Submitted via IRC for Runaway1956

How seafood shells could help solve the plastic waste problem

Crustaceans' hardy shells contain chitin, a material that, along with its derivative chitosan, offers many of plastic's desirable properties and takes only weeks or months to biodegrade, rather than centuries.

The challenge is getting enough pure chitin and chitosan from the shells to make bio-based "plastic" in cost-effective ways. "There's no blueprint or operating manual for what we're doing," says John Keyes, CEO of Mari Signum, a start-up company based just outside of Richmond, Va., that is devising ways to make environmentally friendly chitin. But a flurry of advances in green chemistry is providing some guideposts.

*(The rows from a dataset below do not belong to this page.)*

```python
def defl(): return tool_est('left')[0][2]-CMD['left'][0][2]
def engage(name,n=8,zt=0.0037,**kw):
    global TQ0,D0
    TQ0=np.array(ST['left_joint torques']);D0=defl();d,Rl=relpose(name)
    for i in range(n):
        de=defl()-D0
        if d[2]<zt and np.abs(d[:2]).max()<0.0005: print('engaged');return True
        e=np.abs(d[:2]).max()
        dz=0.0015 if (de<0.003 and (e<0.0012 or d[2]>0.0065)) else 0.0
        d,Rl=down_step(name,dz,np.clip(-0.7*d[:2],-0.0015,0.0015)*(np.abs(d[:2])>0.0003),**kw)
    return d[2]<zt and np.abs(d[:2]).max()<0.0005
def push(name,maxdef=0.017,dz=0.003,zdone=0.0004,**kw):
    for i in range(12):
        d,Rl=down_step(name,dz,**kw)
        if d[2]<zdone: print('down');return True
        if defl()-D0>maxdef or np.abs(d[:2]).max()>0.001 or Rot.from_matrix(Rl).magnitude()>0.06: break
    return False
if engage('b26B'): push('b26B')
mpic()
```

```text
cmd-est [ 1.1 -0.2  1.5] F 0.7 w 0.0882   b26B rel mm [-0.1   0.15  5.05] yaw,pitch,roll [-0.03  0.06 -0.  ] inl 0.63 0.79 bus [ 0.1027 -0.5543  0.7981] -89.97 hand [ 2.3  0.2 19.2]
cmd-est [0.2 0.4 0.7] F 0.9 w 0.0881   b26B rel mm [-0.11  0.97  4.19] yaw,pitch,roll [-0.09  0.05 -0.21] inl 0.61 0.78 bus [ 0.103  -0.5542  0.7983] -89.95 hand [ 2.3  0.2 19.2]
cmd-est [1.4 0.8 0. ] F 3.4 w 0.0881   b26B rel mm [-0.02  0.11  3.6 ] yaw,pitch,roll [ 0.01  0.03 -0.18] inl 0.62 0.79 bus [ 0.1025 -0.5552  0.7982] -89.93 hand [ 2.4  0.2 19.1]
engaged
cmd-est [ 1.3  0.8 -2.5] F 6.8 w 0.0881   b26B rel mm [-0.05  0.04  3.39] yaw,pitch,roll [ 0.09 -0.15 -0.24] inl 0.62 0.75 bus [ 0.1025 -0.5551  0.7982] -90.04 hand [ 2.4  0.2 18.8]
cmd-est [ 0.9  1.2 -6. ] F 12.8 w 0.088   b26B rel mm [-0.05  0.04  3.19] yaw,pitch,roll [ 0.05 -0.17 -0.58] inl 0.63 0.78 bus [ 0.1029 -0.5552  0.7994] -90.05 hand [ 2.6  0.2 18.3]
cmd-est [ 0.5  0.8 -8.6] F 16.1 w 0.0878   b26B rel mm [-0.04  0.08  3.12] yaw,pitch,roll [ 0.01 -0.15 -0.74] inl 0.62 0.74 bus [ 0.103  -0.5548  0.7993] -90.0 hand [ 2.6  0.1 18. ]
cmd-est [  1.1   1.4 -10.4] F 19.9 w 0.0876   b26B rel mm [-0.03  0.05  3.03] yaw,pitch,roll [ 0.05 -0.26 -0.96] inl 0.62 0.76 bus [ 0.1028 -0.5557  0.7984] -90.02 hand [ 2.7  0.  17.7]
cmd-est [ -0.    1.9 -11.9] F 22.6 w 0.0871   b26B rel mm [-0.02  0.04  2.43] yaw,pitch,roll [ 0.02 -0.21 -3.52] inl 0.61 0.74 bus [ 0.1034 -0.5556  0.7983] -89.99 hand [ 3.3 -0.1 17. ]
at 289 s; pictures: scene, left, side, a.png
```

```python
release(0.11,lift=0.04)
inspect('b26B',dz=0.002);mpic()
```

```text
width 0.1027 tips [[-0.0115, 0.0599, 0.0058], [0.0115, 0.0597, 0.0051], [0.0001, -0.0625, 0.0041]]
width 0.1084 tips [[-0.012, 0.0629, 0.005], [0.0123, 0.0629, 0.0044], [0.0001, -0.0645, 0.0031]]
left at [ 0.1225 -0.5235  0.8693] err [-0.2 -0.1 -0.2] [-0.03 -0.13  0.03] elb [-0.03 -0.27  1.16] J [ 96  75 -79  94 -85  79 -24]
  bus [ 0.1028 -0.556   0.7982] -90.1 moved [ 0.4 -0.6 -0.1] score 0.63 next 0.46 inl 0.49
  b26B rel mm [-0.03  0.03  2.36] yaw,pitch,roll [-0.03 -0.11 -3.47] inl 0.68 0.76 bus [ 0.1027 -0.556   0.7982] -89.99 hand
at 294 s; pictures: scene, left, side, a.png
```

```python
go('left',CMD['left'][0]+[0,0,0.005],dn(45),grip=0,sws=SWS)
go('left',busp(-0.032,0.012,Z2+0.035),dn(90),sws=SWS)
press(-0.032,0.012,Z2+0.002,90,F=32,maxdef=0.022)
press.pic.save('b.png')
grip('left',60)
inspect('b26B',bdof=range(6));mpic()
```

[...] Entrepreneurs are trying to launch new chitin products. Cruz Foam, a company in Santa Cruz, Calif., set out to produce surfboards from chitin, though the company has since pivoted to focus on the much larger market of packaging foam. Polystyrene foam, a common component in both surfboards and food packaging, takes a minimum of 500 years to biodegrade. Company cofounder Marco Rolandi is convinced that his Cruz Foam will biodegrade readily, based on his at-home test. "I put Cruz Foam in my backyard compost and a month later there were worms growing on it," he says. Eco-friendly surfboards and wound dressings are valuable, but they are niche products — small potatoes that won't make a dent in the massive amounts of fossil fuel–based plastics. Scientists have proposed large-scale production of chitin or chitosan in the past. But the chemistry for isolating the materials from shell waste has some big drawbacks, so the work didn't get far.

[...] Approaches that reduce or eliminate corrosive reagents, recycle water and keep the polymers strong are in demand, says Pierre-Olivier Morisset of Merinov, a research center in Gaspé, Canada, that helps marine-product companies manage waste and commercialize innovations. "We're looking for technologies that can produce hundreds of kilograms" of chitin or chitosan with long polymer chains, Morisset says.

Advances in Functional Chitin Materials: A Review (DOI: 10.1021/acssuschemeng.8b06372) (DX)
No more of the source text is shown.